Infection: Numerous medical studies in the United States and Europe, have consistently found no relationship between water birth and infections or an increase in admissions to special care nurseries. Citing the Vanderlaan et al. (2017b) meta analysis again, studies found lower odds of non-pneumonia infections with water birth compared to land birth. One observational study of 3,617 water births found more infections in the infants born on land, and fewer eye infections in the water birth group compared to the land group.
The bottom line for keeping infections at bay, during any birth but especially a water birth, is careful sanitation. Birthing pools and equipment should be completely sanitized prior to and after each use. Mama, do your research before choosing a caregiver or birthing center!
What Are the Benefits?
When you consider that water births are nearly always part of a natural childbirth regiment (in other words, the mother is giving birth without the aid of drugs or an epidural), it stands to reason that pain reduction is a big drawing point. But how much does hydrotherapy actually help with labor pain?
I’ll draw on my personal experience. My first water birth was with my fourth baby in 2010. I’d previously had one hospital birth with an epidural, one completely natural birth at a hospital, and one home birth. With all three births, I’d experienced severe back pain during labor and postpartum recover.
My fourth pregnancy and birth were by far my most difficult. I labored more than 12 hours, in and out of the birthing pool, before our son was finally born. Although the delivery was long and difficult, I found that laboring in warm water significantly calmed the pain in my lower back.
When our fifth child was born, in 2013, I opted to deliver in water again without hesitation. This time, the birth was textbook. In just six hours, our son was delivered in the birthing pool, healthy and strong. Although it was my fifth birth and I was in my early 30s, my lower back pain during and after birth remained at an all time low.
Women’s birthing experiences and studies both conclude that water birth can potentially provide the following benefits:
- Less pain and reduced need for anesthesia during labor.
- Decreased duration of labor.
- Reduced perineal trauma or tearing.
- Conserved energy and increased feelings of calmness.
- Increased sense of control and satisfaction with the birth.
I experience all of the above and many of the benefits with hydrotherapy alone.
Of course, every woman’s experience will be unique and while certainly not guaranteed, these benefits are widely reported as common with water births.
Who Is Eligible for Water Birth?
Water birth isn’t for everyone. In order to be a candidate for water birth, caregivers typically require the following:
- Baby must be in a head down (not breech) position.
- Pregnancy must be singleton (not twins or multiples).
- Mother must be term (37 weeks).
- Labor must not require continuous monitoring.

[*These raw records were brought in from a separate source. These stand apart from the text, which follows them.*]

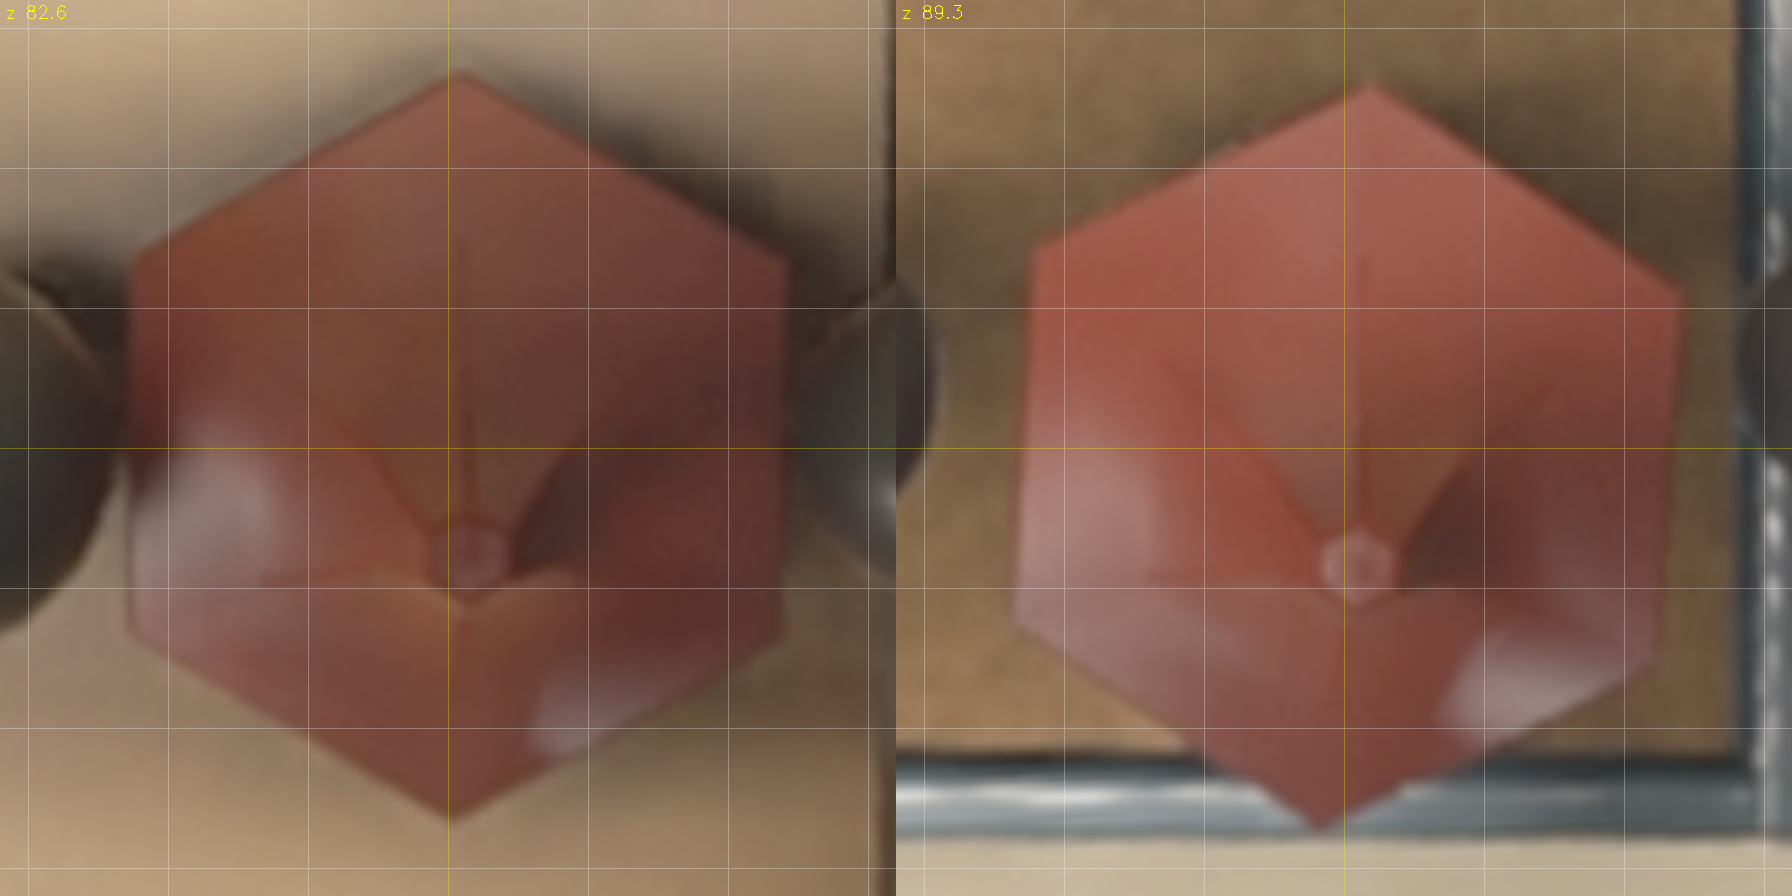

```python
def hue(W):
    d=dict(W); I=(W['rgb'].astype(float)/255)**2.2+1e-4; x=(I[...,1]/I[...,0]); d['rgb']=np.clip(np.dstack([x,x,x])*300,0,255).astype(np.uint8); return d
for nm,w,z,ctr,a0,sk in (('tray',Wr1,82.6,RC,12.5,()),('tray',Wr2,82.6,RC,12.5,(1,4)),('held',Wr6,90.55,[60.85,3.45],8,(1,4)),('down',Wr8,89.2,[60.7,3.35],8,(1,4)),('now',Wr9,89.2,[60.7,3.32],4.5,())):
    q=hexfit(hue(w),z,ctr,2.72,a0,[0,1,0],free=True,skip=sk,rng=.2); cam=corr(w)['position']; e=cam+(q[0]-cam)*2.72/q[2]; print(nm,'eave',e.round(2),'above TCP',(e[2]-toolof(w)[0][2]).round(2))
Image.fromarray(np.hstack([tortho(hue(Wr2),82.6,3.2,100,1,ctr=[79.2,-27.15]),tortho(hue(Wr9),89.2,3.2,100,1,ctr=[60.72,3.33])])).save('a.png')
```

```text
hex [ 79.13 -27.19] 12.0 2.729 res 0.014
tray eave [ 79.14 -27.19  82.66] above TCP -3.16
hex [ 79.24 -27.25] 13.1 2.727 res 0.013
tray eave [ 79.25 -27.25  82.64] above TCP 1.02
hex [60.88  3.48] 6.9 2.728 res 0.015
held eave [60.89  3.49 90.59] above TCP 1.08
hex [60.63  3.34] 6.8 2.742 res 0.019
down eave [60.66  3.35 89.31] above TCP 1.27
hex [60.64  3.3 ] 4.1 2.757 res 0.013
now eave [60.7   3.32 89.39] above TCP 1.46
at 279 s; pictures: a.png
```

If your pregnancy is considered high risk for any reason, water birth may not be a great choice. Keep in mind though, hydrotherapy might be an option even if water birth isn’t. Although I wasn’t able to deliver our fourth baby in the birthing pool, the warm water was incredibly calming during my labor.
If you’re unsure or have further questions, always ask your caregiver about your birthing options.
Water Birth Locations
Midwives and birthing centers are happy to provide information and resources for water births; although fewer in number, some hospitals provide birthing pools for hydrotherapy or water birth, as well.

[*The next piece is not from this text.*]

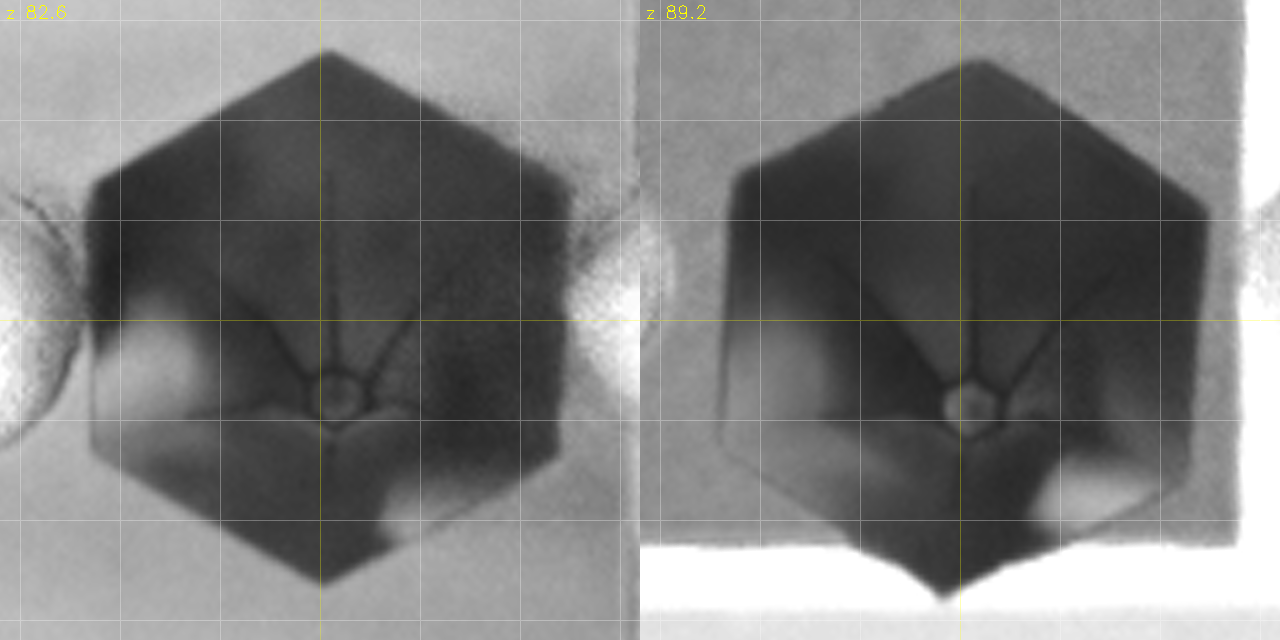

>> RECOMMENDED RESOURCE :: Guide to Pregnancy & Birth :: Birthing Locations, Doulas, Midwives, OB/GYN Doctors, and Other Resources <<
As a woman who has experienced the benefits of both hydrotherapy and water birth, I know these are wonderful options for many mothers.
As a woman who has given birth at home and in a hospital without hydrotherapy, I also know there’s not one “right” way to have your baby. The right way is to be informed, stay open to learning about new ideas, and then trust your intuition.